Em faixas agitadas e pesadas como Provérbios, Padrão é o caralho, Boom, Fogo nos racistas, Taca o foda-se e Estandarte, os três atacam monstros bem mais feios que o diabo – e inserem indignação, revolta e africanidade num estilo musical que surgiu da apropriação do blues. Na real, nos álbuns do grupo (especialmente o mais recente, Perpétuo, de 2024), o Black Pantera vem levando metal, hardcore e punk (os três nomes surgem colados no conceito da banda) a conhecerem outros ambientes e realidades.
O peso da banda surge colado a vibes de disco music em Punk rock nigga roll e Fudeu.

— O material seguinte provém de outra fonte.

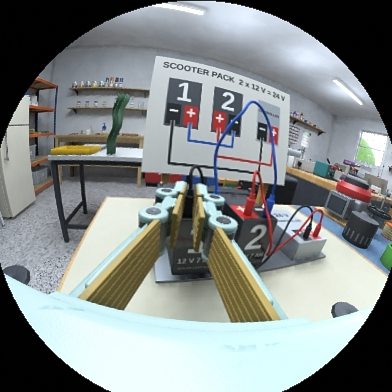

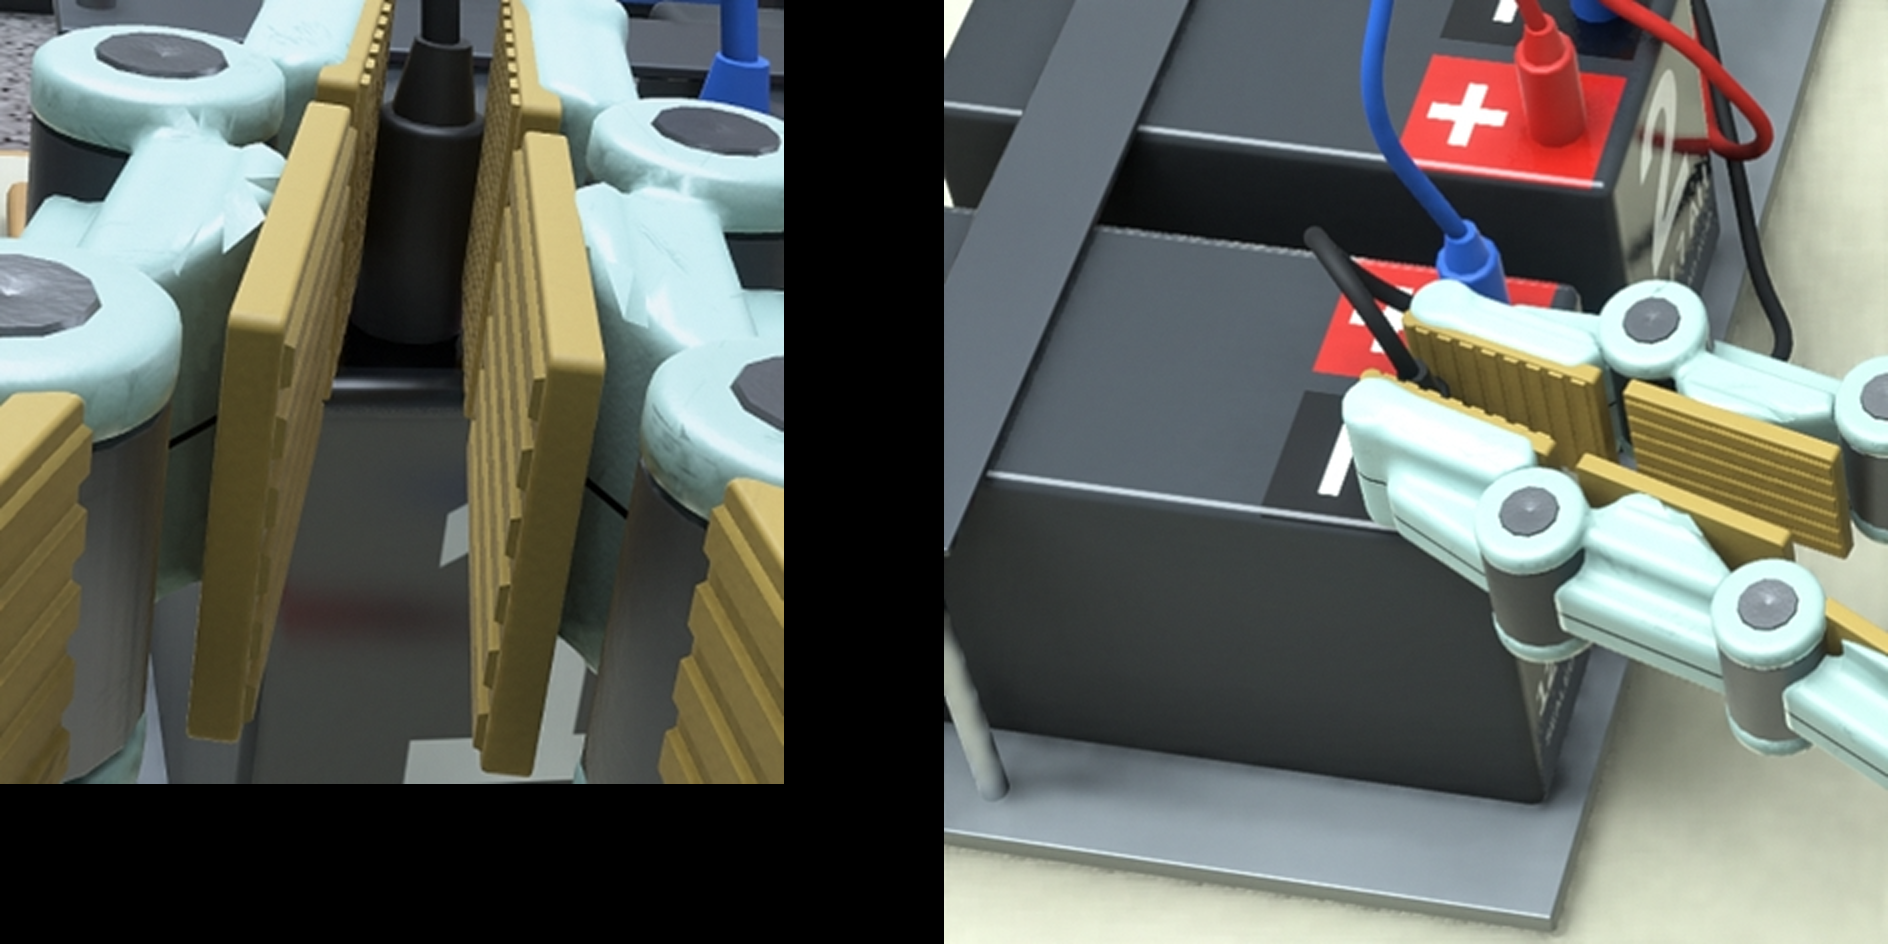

O Black Pantera fala de um dia a dia bem perigoso em Execução na av. 38, faz o metal se encontrar com a contação de histórias em Legado e Candeia, e entra na briga pelos direitos do trabalhador em O sexto dia (“tem que meter o louco mesmo / hoje é dia seis e eu tô sem dinheiro / ainda tem o mês inteiro / que que eu vou fazer? / me bate um desespero”).
No fim das contas, é som, é roda punk (as rodas do Black Pantera são históricas), mas é senso de pertencimento, de identificação – algo, por sinal, que o som pesado entende, mas que aqui ganha outros sentidos, outras escalas de valores. Resistência! já nasce no volume máximo. Faltou só a versão afrometal de Identidade, de Jorge Aragão, que a banda gravou no EP Capítulo negro (2020).